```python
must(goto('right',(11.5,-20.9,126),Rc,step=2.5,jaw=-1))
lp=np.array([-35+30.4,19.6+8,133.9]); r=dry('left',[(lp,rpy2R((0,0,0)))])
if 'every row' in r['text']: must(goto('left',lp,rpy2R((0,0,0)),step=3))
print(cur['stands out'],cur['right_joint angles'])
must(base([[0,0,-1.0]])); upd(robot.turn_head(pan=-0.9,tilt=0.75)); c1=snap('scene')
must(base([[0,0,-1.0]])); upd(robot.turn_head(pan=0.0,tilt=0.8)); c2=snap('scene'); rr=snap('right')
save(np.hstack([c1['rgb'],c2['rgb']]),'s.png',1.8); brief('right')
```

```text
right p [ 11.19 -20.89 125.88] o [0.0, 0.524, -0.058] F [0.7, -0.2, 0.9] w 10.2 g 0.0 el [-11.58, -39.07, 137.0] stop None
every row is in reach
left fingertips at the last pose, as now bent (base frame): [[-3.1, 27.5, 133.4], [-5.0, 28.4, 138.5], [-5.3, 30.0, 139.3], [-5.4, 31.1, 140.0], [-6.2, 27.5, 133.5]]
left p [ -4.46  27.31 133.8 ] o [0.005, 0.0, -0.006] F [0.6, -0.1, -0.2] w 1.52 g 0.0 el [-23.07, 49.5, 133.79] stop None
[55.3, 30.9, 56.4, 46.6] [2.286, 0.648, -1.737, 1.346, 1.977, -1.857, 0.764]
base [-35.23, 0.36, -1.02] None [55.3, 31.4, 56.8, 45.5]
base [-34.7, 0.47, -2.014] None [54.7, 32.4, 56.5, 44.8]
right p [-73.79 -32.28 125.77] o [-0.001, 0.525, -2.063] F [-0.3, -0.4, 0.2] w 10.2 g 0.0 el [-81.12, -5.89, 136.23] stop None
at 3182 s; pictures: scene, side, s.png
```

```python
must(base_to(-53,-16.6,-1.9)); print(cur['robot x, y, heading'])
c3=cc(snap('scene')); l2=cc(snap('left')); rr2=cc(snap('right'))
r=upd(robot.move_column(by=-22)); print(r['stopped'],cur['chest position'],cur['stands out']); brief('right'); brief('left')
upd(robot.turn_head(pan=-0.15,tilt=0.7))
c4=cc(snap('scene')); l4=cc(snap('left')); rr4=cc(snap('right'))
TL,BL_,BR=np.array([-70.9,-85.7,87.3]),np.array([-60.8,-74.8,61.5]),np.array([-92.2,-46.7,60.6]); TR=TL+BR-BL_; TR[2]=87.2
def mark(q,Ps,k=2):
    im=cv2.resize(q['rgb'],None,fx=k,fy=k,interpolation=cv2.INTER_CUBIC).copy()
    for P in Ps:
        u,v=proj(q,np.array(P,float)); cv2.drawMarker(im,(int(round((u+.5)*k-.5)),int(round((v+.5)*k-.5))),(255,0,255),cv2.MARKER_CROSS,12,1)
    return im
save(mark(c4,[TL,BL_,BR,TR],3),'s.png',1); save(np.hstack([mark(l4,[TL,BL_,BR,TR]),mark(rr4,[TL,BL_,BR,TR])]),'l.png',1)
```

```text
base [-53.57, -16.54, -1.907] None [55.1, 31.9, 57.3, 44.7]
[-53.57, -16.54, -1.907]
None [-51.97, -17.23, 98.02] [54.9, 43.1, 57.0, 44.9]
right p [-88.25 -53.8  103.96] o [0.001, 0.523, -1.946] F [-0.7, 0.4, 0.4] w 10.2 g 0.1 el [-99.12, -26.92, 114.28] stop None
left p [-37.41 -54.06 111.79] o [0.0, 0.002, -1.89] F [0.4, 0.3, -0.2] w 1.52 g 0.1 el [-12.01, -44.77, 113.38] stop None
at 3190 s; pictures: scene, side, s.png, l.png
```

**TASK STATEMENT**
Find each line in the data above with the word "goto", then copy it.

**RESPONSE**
must(goto('right',(11.5,-20.9,126),Rc,step=2.5,jaw=-1))
if 'every row' in r['text']: must(goto('left',lp,rpy2R((0,0,0)),step=3))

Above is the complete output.